Sunday, November 11, 2007

A health care lesson

Recently, Bones asked what makes me pig-biting mad?

I have a wonderful nurse practitioner who has been my primary care physician for a few years now.

Correction: I had a wonderful nurse practitioner. Last week, she left private practice in order to work in public health. She's thrilled to be going back to her original focus - research & education - but here's the part that surprised even me (I'd considered myself well-informed about many of the health care issues in this country): working in public health instead of private practice, she will be making more money, getting better benefits, and working better hours.

"Really?" I said, astutely.

She went on to tell me how she was lucky to get the bare-bones benefits she had at the practice she was leaving. Many private practices, she said, don't offer benefits at all.

That five- or ten-dollar co-pay you make for your office visit? The practice depends on that to make payroll.
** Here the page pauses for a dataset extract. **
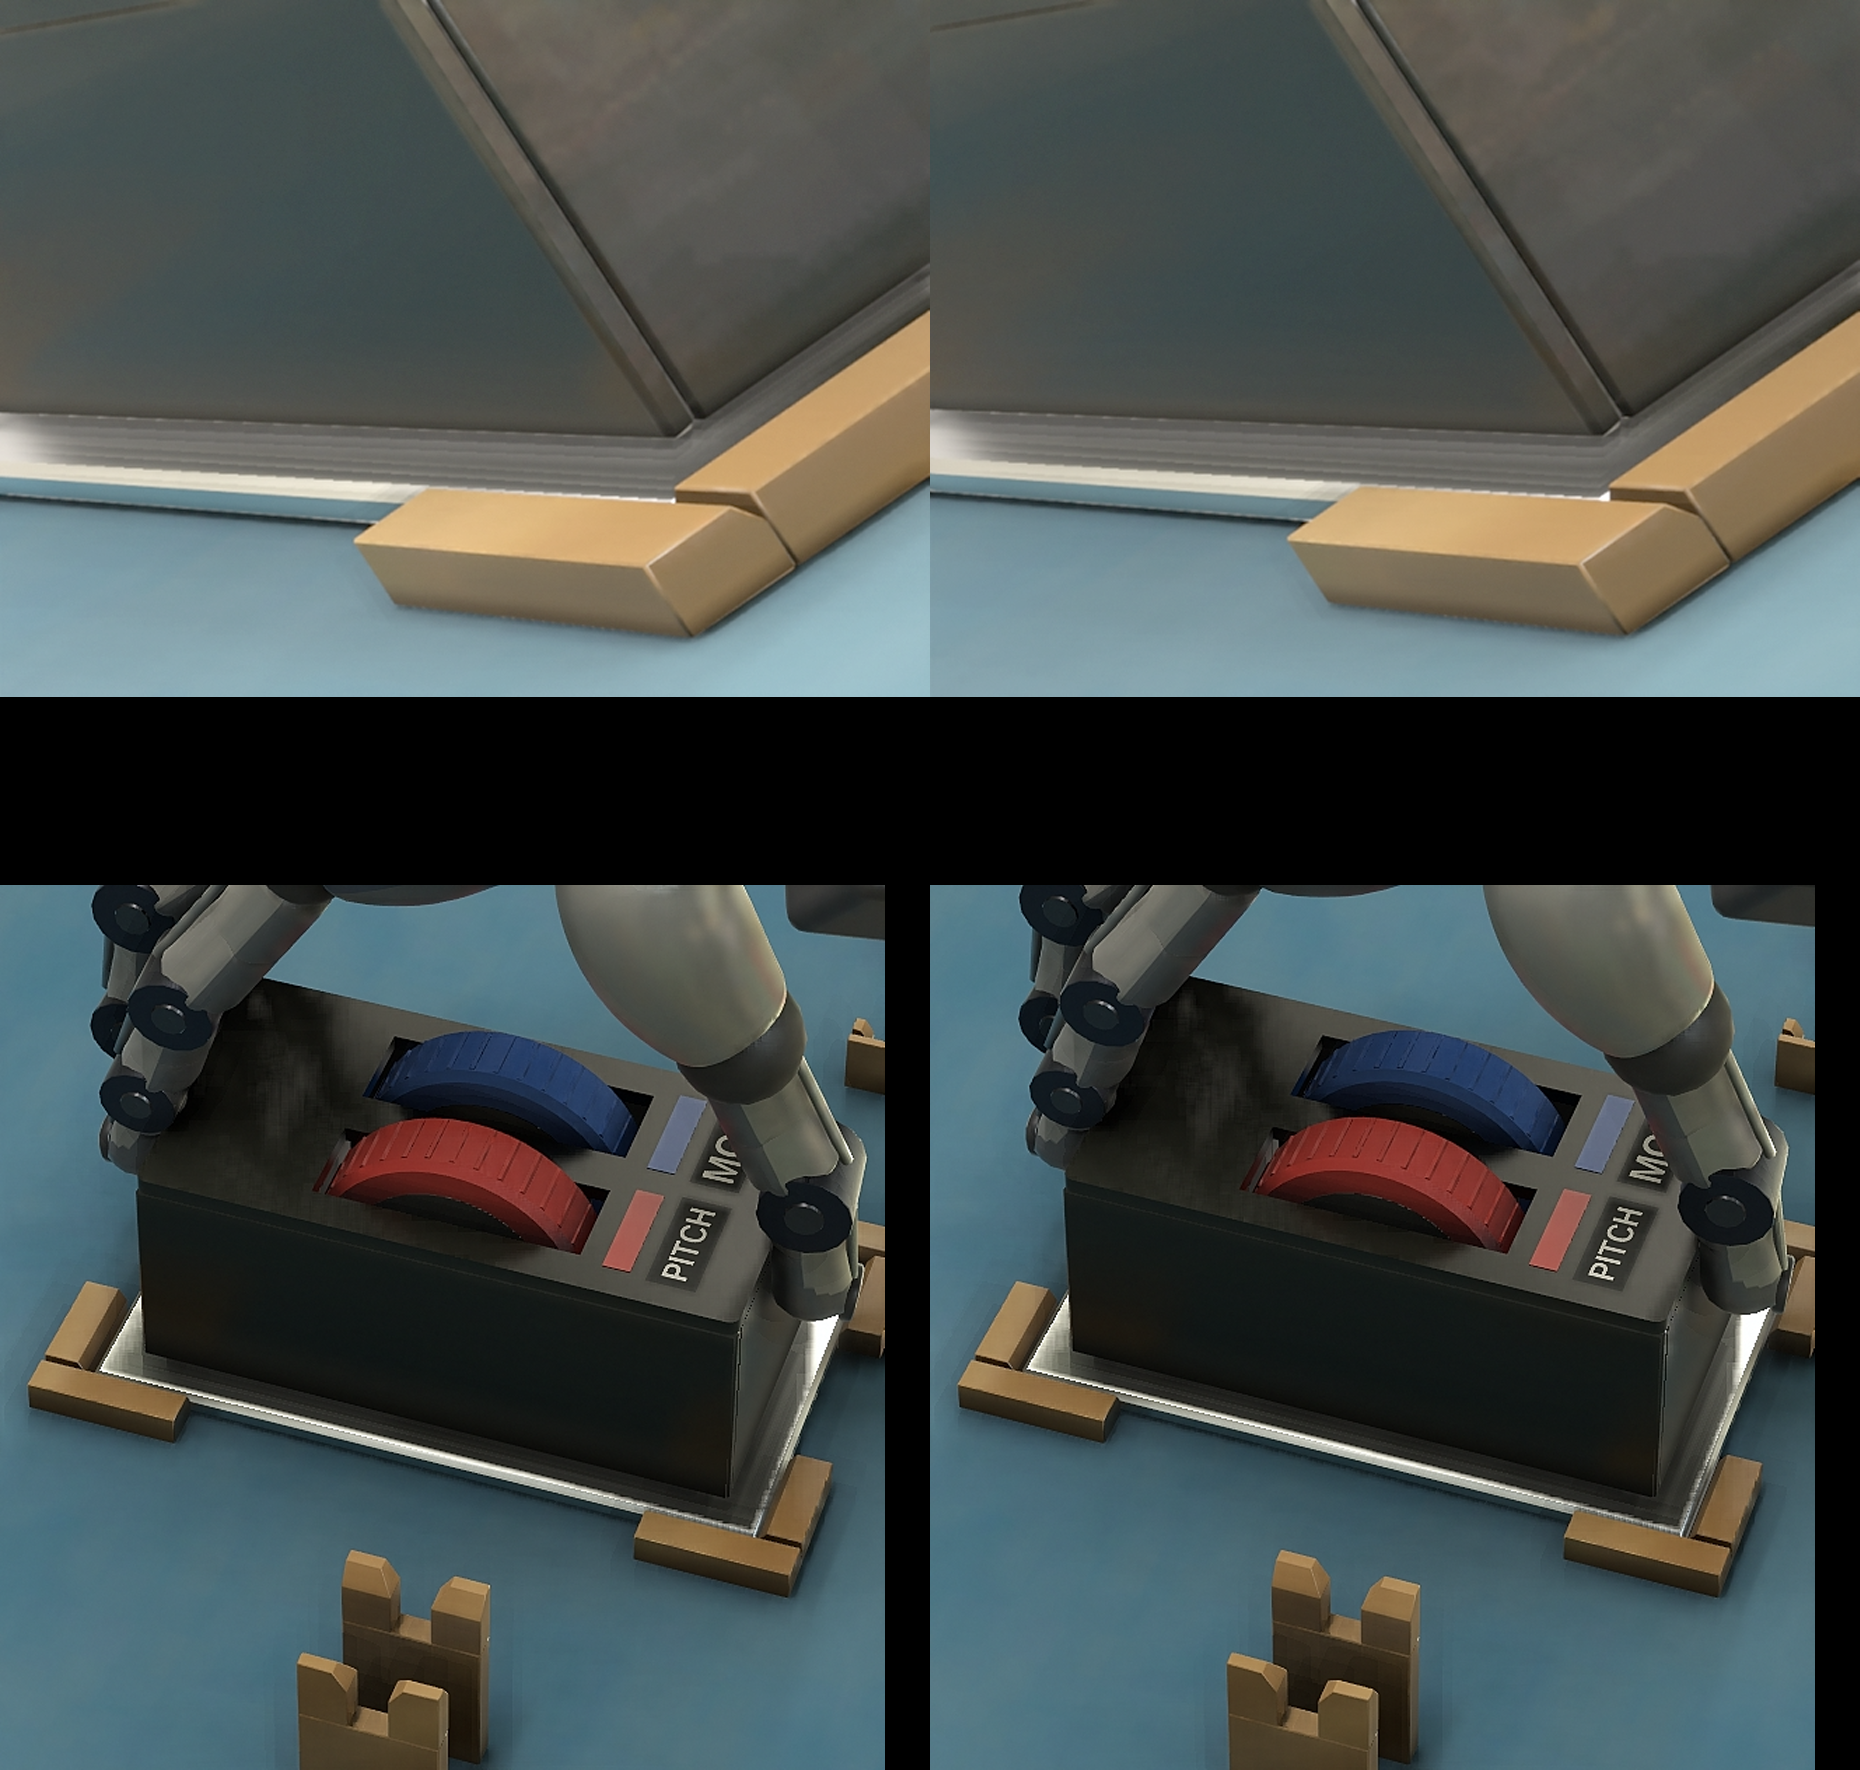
It's our beloved insurance companies who are making the money. Not the people who make us well when we're sick.

One thing I loved about seeing her was that she always seemed to have an appointment open when I was sick, and she always spent a generous amount of time with me. She listened to me, and she took the time to communicate clearly.

Apparently, she routinely got in trouble with the insurance company for vile, subversive behavior like this. In order to keep appointments available for people who were sick, she inevitably would have time slots that weren't filled. And this was a cardinal sin. The insurance company comes down hard on any practitioner who doesn't have every single time slot filled.

Good luck, then, getting an appointment when you're sick.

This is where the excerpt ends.